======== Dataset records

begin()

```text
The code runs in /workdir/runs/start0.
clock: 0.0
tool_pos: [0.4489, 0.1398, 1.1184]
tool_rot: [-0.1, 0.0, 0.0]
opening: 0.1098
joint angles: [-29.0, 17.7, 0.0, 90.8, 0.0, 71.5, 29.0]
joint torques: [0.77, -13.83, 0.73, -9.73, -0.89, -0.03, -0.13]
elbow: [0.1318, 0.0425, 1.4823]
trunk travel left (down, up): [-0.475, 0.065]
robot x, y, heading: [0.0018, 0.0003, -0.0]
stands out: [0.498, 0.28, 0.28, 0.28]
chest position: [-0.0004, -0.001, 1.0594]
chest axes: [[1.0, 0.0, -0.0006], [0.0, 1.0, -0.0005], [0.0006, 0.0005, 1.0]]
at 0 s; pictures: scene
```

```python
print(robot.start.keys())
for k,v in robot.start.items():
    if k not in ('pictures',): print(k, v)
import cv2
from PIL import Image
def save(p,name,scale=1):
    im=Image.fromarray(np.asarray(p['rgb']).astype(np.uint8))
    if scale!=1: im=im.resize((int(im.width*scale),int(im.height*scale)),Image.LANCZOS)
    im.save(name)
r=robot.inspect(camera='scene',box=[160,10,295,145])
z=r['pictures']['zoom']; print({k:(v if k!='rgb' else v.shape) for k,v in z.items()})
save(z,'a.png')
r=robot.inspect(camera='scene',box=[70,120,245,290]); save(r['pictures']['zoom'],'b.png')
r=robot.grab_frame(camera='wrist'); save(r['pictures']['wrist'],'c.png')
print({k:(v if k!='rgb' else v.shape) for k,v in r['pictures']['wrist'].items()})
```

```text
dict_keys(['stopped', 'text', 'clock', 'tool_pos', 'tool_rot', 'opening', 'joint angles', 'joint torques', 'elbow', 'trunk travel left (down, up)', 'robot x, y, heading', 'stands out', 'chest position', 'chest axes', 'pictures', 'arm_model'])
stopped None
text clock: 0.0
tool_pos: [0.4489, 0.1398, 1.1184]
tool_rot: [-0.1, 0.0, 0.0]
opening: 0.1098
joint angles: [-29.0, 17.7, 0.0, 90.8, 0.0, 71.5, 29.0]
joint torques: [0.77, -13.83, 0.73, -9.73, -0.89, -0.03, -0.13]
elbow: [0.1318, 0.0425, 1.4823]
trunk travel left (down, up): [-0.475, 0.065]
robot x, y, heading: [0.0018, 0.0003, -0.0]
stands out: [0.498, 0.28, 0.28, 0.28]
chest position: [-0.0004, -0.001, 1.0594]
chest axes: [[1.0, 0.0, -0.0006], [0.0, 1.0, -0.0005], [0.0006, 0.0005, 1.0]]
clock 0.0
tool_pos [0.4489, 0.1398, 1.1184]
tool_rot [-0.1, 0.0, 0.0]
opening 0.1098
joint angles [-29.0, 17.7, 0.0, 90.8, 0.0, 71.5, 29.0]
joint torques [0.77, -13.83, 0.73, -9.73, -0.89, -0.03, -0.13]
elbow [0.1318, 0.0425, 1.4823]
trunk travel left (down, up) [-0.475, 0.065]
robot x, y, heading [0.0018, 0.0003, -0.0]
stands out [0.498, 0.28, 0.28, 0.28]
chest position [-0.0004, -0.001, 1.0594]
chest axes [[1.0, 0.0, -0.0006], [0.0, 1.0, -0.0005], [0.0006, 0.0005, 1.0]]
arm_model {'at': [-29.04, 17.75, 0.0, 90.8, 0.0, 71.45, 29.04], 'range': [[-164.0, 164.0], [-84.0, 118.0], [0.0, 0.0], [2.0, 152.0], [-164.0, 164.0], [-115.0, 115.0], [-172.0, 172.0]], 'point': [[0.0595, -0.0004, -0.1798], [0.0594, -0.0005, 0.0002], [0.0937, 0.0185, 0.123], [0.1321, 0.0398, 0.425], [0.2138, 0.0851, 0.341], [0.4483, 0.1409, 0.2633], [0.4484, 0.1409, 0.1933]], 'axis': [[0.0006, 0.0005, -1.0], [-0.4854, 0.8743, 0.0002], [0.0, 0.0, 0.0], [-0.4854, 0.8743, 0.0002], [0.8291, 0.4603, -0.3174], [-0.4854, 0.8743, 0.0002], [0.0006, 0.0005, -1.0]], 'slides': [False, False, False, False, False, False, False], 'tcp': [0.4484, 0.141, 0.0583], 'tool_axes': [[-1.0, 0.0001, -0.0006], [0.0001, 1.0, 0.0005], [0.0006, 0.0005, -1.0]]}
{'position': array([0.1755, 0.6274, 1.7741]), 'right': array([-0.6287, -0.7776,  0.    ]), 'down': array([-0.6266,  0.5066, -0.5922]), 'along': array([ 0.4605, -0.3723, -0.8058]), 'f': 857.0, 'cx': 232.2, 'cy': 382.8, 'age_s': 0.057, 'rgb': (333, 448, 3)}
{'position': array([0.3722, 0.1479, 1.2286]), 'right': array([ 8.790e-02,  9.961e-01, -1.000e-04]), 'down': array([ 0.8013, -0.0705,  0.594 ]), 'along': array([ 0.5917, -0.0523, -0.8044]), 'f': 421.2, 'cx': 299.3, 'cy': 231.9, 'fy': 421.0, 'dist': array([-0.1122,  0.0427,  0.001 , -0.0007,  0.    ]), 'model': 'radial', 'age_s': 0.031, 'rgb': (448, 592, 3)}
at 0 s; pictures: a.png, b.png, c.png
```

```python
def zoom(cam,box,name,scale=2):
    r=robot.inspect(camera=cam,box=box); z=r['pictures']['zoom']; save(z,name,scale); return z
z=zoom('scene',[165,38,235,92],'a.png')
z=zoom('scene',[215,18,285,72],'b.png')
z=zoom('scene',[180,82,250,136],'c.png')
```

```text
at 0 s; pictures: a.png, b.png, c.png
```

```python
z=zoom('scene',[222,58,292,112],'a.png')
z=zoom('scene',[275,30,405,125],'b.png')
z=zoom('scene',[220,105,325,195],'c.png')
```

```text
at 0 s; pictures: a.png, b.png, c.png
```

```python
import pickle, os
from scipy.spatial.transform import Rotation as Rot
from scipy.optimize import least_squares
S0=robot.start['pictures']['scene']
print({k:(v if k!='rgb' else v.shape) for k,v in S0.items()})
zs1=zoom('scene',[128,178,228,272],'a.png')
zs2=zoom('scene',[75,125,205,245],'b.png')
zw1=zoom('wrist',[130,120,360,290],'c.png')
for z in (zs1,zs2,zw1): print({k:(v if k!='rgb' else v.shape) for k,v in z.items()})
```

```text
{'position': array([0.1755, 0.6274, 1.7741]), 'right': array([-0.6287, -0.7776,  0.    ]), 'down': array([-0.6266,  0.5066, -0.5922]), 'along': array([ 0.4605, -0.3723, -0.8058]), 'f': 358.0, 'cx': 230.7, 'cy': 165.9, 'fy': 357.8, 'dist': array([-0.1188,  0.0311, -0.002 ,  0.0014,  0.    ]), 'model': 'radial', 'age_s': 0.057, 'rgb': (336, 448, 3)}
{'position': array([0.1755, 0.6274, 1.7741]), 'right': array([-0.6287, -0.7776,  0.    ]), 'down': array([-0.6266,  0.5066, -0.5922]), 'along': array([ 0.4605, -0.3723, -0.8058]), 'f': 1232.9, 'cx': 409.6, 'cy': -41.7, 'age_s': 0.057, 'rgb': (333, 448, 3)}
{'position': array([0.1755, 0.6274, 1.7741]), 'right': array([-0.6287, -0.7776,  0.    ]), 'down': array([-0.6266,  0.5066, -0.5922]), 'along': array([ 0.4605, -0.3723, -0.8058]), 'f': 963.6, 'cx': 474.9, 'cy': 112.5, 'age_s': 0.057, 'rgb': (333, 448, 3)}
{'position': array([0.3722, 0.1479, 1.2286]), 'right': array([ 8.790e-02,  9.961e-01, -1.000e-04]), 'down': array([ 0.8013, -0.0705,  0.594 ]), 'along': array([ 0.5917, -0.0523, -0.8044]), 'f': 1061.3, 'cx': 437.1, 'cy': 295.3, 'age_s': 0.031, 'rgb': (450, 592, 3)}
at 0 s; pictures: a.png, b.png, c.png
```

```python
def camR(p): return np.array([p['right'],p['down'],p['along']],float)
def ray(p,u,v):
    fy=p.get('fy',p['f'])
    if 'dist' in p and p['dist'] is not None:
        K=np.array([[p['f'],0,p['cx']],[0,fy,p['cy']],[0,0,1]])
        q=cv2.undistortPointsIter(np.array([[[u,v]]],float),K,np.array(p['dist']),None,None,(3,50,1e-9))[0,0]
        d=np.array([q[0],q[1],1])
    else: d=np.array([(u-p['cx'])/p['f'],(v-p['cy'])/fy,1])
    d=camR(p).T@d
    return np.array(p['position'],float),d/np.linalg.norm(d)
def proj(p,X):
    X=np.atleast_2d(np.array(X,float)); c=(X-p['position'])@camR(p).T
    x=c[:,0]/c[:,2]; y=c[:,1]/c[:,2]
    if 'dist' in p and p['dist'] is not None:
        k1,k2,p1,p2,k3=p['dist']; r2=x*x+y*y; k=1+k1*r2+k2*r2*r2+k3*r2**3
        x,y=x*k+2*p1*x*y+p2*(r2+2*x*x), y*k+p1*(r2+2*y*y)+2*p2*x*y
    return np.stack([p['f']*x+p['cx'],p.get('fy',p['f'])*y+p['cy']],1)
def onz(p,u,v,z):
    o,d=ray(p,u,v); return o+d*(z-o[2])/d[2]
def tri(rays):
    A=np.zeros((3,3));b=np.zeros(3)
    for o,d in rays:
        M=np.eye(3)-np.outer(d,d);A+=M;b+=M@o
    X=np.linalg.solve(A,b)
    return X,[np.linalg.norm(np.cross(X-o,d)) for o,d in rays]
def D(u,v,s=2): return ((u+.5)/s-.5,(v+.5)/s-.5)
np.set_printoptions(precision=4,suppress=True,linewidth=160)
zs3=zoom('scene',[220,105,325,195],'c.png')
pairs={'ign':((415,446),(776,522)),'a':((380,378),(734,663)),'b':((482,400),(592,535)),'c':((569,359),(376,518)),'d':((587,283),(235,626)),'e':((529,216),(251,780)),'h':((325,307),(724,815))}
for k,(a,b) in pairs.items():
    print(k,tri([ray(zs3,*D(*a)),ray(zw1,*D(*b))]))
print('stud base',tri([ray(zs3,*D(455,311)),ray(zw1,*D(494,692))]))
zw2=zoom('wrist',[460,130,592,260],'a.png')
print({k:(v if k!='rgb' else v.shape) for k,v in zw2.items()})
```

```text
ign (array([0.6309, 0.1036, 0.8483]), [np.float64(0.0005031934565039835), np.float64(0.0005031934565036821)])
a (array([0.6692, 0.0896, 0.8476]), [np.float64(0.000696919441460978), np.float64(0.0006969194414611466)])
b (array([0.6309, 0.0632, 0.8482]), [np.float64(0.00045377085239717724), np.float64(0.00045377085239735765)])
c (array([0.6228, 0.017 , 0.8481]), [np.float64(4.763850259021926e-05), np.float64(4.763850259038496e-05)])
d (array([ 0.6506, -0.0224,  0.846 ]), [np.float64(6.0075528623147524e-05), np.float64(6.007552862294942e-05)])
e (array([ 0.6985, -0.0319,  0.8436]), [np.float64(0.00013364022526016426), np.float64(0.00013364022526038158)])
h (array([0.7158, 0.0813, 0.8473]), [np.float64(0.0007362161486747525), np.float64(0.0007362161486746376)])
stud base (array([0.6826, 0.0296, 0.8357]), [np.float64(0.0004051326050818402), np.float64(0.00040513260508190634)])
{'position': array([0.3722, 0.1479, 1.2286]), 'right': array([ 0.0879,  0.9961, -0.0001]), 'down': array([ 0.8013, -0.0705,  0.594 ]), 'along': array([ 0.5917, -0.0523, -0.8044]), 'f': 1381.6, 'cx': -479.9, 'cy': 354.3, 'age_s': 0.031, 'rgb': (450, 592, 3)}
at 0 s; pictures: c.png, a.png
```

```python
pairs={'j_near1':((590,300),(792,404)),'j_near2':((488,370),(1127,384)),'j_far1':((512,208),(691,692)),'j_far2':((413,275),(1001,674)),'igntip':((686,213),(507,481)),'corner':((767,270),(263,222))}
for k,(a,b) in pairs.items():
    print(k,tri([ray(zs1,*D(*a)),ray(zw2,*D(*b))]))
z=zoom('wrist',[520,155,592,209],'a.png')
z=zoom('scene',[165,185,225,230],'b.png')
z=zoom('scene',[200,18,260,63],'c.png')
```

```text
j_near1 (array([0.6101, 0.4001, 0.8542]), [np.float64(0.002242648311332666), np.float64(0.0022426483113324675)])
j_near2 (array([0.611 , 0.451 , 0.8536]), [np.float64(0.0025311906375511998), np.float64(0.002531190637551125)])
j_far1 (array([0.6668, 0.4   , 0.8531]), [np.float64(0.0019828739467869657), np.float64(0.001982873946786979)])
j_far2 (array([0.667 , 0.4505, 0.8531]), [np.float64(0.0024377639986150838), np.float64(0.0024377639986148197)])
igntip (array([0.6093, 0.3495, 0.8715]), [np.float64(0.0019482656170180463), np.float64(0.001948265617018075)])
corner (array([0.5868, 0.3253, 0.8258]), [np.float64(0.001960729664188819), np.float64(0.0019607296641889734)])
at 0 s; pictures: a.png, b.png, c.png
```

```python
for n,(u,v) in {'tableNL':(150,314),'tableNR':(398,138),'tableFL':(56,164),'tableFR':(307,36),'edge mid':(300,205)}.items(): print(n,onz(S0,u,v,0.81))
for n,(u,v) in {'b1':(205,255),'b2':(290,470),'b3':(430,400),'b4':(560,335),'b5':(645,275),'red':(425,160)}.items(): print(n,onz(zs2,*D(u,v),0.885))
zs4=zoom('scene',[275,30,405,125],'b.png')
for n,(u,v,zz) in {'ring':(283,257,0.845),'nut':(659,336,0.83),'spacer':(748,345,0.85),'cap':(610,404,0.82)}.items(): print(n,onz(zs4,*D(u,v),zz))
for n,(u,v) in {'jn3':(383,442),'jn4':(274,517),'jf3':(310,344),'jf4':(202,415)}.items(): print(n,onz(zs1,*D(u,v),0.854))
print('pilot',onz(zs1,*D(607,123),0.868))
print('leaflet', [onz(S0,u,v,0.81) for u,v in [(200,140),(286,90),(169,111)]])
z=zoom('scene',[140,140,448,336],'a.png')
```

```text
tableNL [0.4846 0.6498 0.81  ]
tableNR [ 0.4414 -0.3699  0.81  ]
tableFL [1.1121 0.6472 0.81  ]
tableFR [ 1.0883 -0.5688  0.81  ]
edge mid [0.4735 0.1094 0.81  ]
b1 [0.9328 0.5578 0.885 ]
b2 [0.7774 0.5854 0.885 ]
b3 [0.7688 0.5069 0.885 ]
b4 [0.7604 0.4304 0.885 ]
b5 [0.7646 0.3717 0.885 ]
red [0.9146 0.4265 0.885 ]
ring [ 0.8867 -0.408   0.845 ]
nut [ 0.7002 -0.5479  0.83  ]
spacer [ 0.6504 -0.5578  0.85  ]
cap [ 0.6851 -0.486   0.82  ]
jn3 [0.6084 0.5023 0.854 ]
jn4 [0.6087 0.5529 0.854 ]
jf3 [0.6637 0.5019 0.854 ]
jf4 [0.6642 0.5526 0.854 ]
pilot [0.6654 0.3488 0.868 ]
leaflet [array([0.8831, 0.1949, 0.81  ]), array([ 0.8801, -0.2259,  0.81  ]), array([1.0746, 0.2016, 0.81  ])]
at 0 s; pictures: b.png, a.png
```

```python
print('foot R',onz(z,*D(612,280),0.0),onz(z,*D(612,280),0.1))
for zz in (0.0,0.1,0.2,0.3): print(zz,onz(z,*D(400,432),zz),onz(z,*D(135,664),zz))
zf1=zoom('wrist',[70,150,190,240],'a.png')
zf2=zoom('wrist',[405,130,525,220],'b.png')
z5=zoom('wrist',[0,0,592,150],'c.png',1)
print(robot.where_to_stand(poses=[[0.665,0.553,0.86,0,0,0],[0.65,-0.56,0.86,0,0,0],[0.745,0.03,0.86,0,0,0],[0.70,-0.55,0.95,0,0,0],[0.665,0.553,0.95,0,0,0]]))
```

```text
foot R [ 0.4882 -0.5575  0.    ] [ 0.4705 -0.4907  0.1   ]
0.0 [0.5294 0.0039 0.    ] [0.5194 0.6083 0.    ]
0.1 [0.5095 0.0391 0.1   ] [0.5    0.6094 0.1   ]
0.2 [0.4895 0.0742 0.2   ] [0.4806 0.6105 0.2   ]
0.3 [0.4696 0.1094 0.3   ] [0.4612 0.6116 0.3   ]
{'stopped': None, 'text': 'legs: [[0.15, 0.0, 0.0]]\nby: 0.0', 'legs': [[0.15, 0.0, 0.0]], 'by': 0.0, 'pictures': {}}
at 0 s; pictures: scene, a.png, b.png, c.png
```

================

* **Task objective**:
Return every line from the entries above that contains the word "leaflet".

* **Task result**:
print('leaflet', [onz(S0,u,v,0.81) for u,v in [(200,140),(286,90),(169,111)]])
leaflet [array([0.8831, 0.1949, 0.81  ]), array([ 0.8801, -0.2259,  0.81  ]), array([1.0746, 0.2016, 0.81  ])]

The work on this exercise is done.